Federal Reserve Board Governor Christopher Waller on Friday described cryptocurrency as “nothing more than a speculative asset, like a baseball card.”
In other words, it only has value if others agree that it has value.
“If you buy crypto-assets and the price goes to zero at some point, please don’t be surprised and don’t expect taxpayers to socialize your losses,” he said at a Global Interdependence Center conference, “Interdependence Digital Money, Decentralized Finance and the Puzzle of Crypto.”
Waller said he doesn’t care if people take on risky investments or engage in risky ventures, banks and other financial intermediaries, though “must engage in any activity they do in a safe and sound manner.”
“I’m supportive of prudent innovation in the financial system, while at the same time concerned about banks engaging in activities that present a heightened risk of fraud and scams, legal uncertainties, and the prevalence of inaccurate and misleading financial disclosures,” he said.
For example, banks engaging in crypto-asset-related activities are required to meet “know your customer” and anti-money laundering rules.

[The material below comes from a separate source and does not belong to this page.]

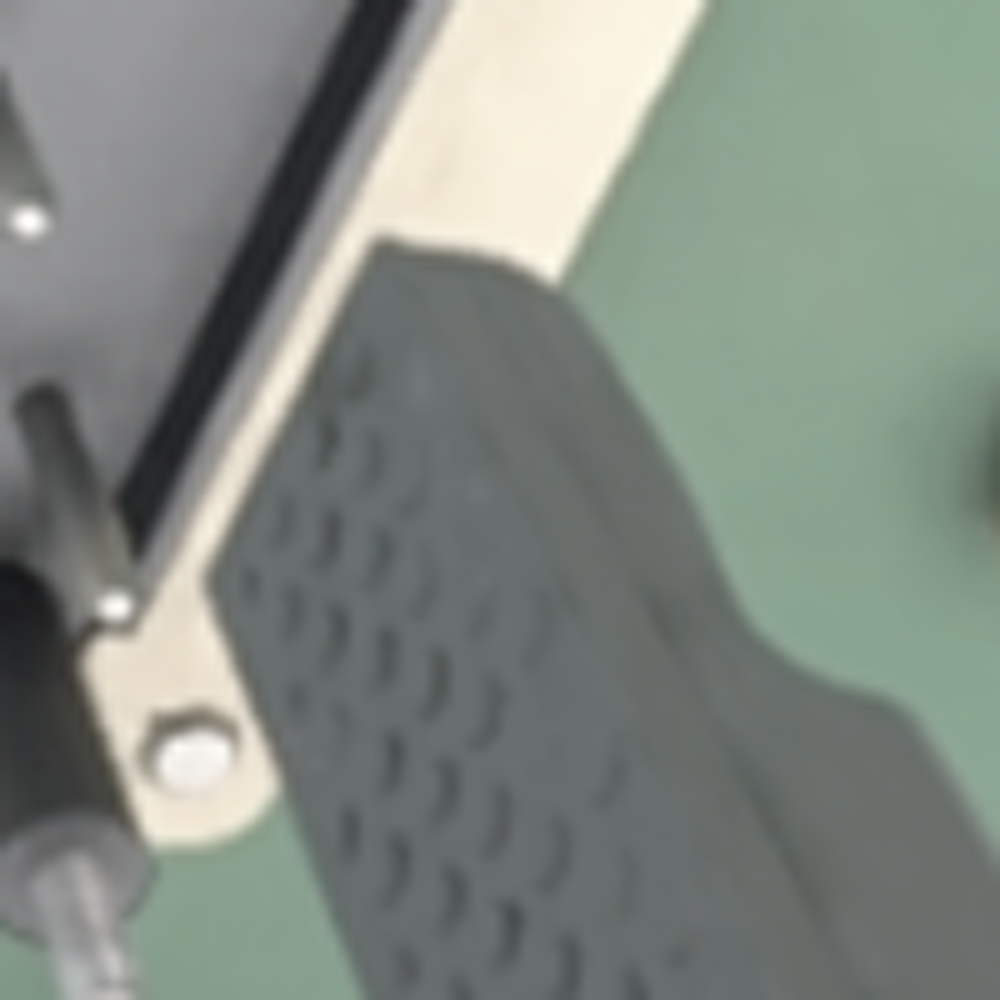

So far, there hasn’t been significant spillover from crypto to other parts of the financial system. That’s likely due to the “relatively limited number of interconnections between the crypto ecosystem and the banking system,” he said.
Developing… check back for updates.
The U.S. Senate Banking Committee is scheduled to conduct a hearing on Feb. 14 to assess financial system safeguards needed for digital assets.